11 november 1215
Wij geloven vast en belijden oprecht, dat er maar één, ware, eeuwige, onmetelijk, onveranderlijke, onbegrijpelijke, almachtige en onuitsprekelijke God is: Vader, Zoon, en Heilige Geest, weliswaar drie Personen, maar één in wezen, substantie of geheel van enkelvoudige natuur. De Vader is uit geen enkele, de Zoon alleen uit de Vader, en de Heilige Geest op gelijke wijze uit beiden, zonder begin, altijd en zonder einde. De Vader brengt voort (generans), de Zoon wordt geboren (nascens) en de Heilige Geest komt voort (procedens), wezensgelijk (consubstantiales), gelijk (coaequales), gelijk almachtig (coomnipotentes) en gelijk eeuwig (coaeterni): één begin van alles: Schepper van al het zichtbare en onzichtbare, van het geestelijke en het lichamelijke, die in Zijn almachtige kracht, meteen vanaf het begin van de tijd, uit het niets, op gelijke wijze (simul) beide scheppingen, de geestelijke en de lichamelijke, heeft geschapen, te weten die van de engelen en van de wereld en daarna de menselijke die zowel in zekere zin uit geest als uit lichaam bestaan. De duivel en de andere demonen namelijk zijn - naar hun natuur - door God goed geschapen, maar zij zijn zelf door zichzelf kwaad geworden.
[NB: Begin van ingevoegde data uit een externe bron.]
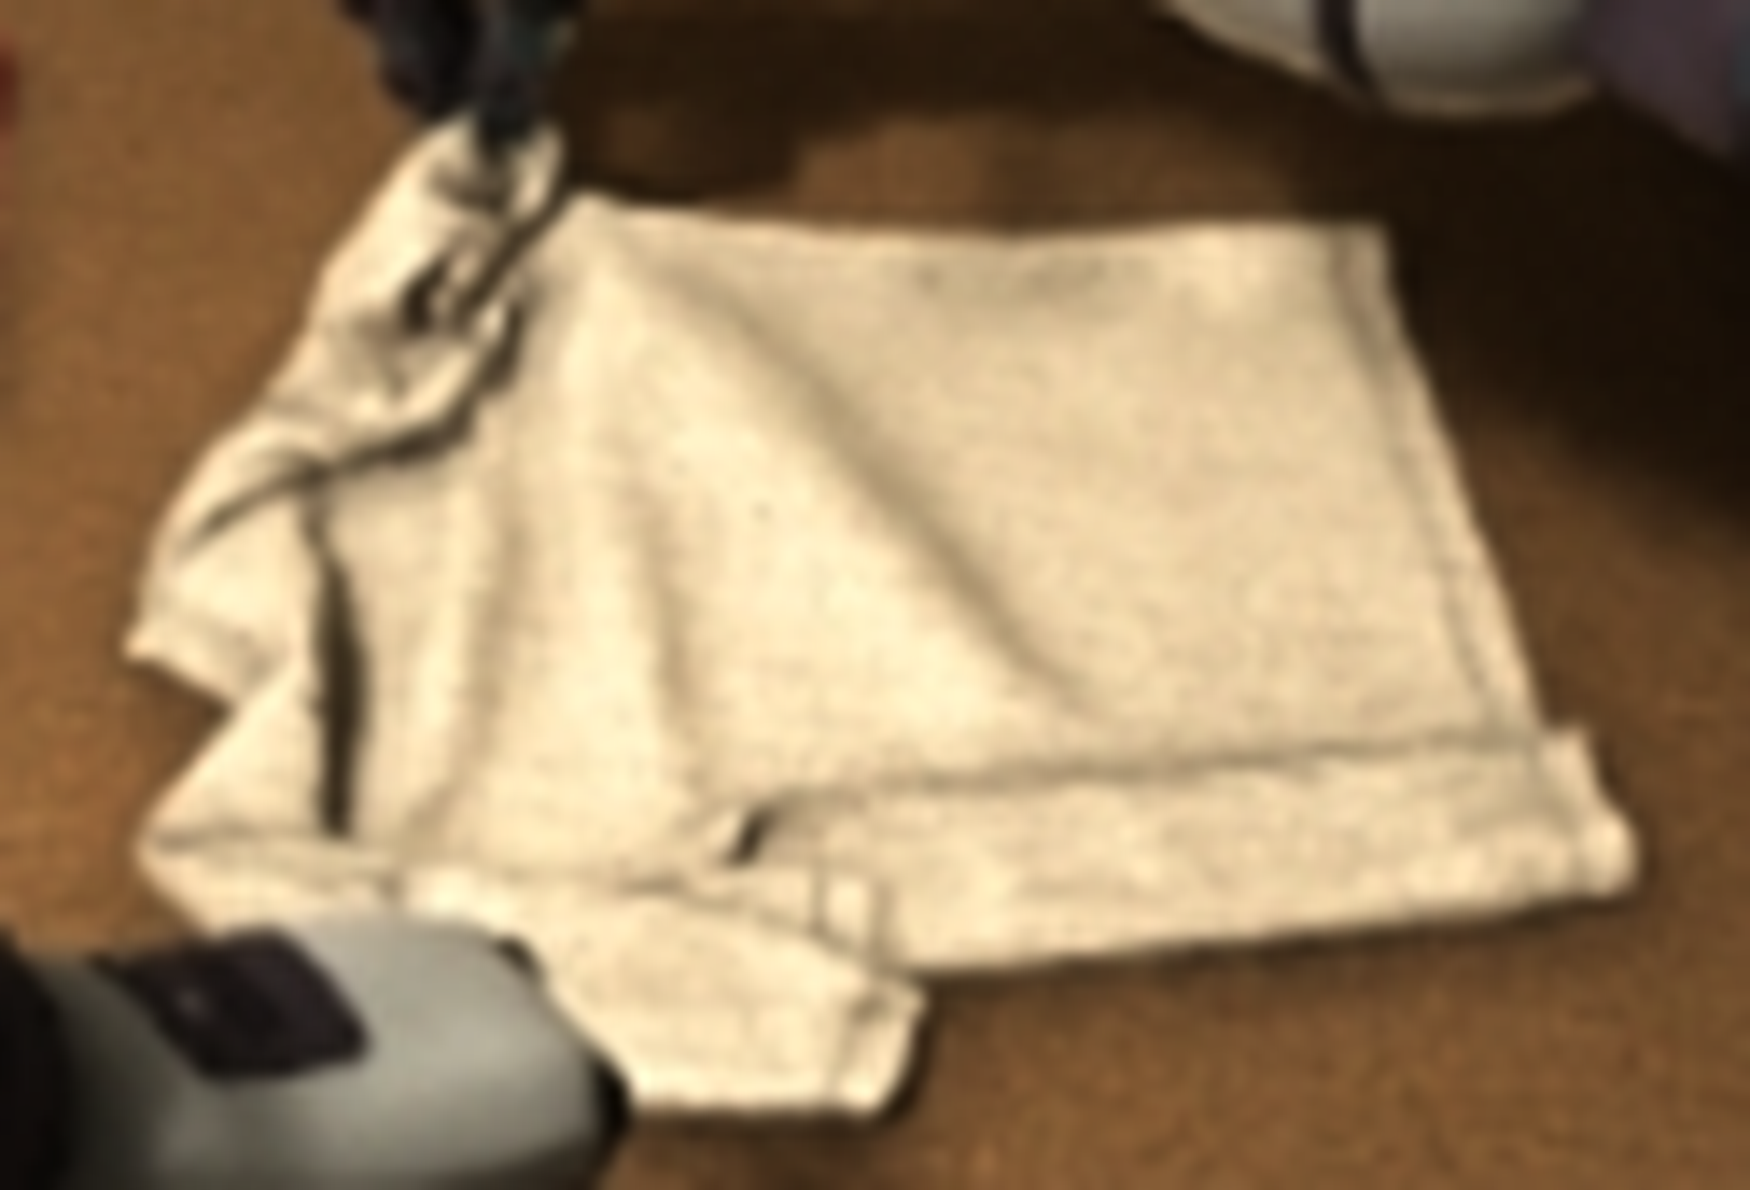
De mens heeft echter gezondigd door ingeving van de duivel.
Deze heilige Drievuldigheid, naar hun gemeenschappelijk wezen ondeelbaar en naar de eigenheid van de Personen onderscheiden heeft als eerste aan het mensengeslacht door Mozes, de heilige profeten en hun andere dienaren, de heilsleer meegedeeld, volgens een zeer weloverwogen tijdsplan.